HP: It is difficult to see this statement as more than
an _expression_ of irritation. I have never heard anything like this from
Rosen, and it contradicts his long-standing concept of complexity as
systems that require multiple models. He always accepted physical models
as one useful type of model. What might save the statement would be to
replace "The machine metaphor . . ." with a phrase like, "To claim that
models should be only machine metaphors . . ."
In any case, this
has nothing to do with the basis of modern physics models as I explained
above.
>HP: On the other hand, I don't know any physicist that does
not believe >that there exists completely general physical laws that
every living >system must follow in detail at all levels of
complexity. > >Judith: I think the physicists are wrong about
sentence number one [above].
HP: As I explained to John K, what I mean
by physical laws is what Rosen calls natural causes. Physicists and Rosen
believe that everything follows natural causes.
Judith:
Physics, as a science, is less than helpful in analyzing any system which
has an organization where the organization supplies more "causality" than
the parts alone do. Frankly, I see this as being true even in "simple"

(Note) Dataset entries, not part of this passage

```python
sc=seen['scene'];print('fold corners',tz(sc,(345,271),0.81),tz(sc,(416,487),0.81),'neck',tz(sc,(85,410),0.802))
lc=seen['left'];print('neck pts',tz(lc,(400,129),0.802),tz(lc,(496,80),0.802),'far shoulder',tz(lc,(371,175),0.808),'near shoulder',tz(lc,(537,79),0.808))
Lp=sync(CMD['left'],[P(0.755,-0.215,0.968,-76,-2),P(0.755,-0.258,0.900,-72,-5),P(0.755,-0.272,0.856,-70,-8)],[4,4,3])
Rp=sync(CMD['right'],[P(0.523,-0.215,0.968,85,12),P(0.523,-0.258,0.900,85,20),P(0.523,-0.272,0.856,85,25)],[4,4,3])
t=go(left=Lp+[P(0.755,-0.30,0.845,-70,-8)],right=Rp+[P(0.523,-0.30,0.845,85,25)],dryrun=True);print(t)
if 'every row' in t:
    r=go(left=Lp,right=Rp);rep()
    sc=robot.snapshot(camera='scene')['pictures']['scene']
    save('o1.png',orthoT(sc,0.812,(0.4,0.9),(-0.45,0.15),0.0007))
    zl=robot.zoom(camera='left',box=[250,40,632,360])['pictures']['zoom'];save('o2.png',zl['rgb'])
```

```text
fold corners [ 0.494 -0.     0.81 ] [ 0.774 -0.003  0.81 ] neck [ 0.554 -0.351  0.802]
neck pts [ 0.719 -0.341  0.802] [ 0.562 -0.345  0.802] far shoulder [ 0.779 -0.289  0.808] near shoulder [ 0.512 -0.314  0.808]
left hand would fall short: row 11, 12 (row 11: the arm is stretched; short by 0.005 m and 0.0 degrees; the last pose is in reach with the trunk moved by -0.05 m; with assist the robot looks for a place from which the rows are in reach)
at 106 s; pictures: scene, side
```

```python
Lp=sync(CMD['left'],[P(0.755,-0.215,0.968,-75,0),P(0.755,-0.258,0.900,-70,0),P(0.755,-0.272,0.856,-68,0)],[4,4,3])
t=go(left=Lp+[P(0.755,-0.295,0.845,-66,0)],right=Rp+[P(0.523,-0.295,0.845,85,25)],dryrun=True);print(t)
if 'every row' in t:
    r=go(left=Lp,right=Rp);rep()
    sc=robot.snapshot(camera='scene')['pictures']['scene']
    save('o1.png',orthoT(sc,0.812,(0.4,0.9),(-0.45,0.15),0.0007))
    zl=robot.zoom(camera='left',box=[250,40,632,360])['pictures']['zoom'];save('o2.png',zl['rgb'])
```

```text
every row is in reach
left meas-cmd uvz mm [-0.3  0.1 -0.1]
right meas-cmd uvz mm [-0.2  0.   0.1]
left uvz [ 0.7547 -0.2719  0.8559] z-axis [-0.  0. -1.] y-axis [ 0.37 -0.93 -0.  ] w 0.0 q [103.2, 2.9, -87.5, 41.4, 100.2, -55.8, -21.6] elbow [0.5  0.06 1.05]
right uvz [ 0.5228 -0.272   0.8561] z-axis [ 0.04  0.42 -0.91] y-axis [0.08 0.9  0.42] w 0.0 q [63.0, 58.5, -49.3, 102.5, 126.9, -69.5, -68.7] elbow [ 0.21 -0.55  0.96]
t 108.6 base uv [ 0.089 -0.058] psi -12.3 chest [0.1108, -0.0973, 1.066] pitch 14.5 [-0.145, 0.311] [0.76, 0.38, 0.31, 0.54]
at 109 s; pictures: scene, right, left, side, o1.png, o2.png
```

systems, like chemical reactions, but you can pretend it isn't and get
away with it.
HP: I agree, and so do physicists. They regard chemistry
as requiring different models. Nevertheless, no fundamental physical laws
are violated by chemistry. In the traffic-rules analog, you might think of
physical laws as the stop signs and chemical reactions as the
traffic.
New topic:
>HP: "The concept of Biosemiotics
requires making a distinction between two >categories, the material or
physical world and the symbolic or semantic >world. The problem is that
there is no obvious way to connect the two >categories. . .
In fact, how material structures serve as signals, >instructions, and
controls is inseparable from the problem of the origin >and evolution
of life. Biosemiotics was established as a necessary >complement to the
physical-chemical reductionist approach to life that >cannot make this
crucial categorical distinction necessary for describing >semantic
information. Matter as described by physics and chemistry has no
>intrinsic function or semantics. By contrast, biosemiotics recognizes
that >life begins with function and semantics." (Pattee, J.
Biosemiotics 1, in press) > >Judith: Again, what the above doesn't
acknowledge is the foundational >issue of how these two "worlds"
(material/physical and symbolic/semantic) >interact to make each other
possible.
HP: The above paragraph is only the first paragraph of the
paper, the subject of which acknowledges: "the foundational issue of how
these two "worlds" (material/physical and symbolic/semantic) interact to
make each other possible."
I will send the whole paper if you wish,
but I do not claim to have the whole answer!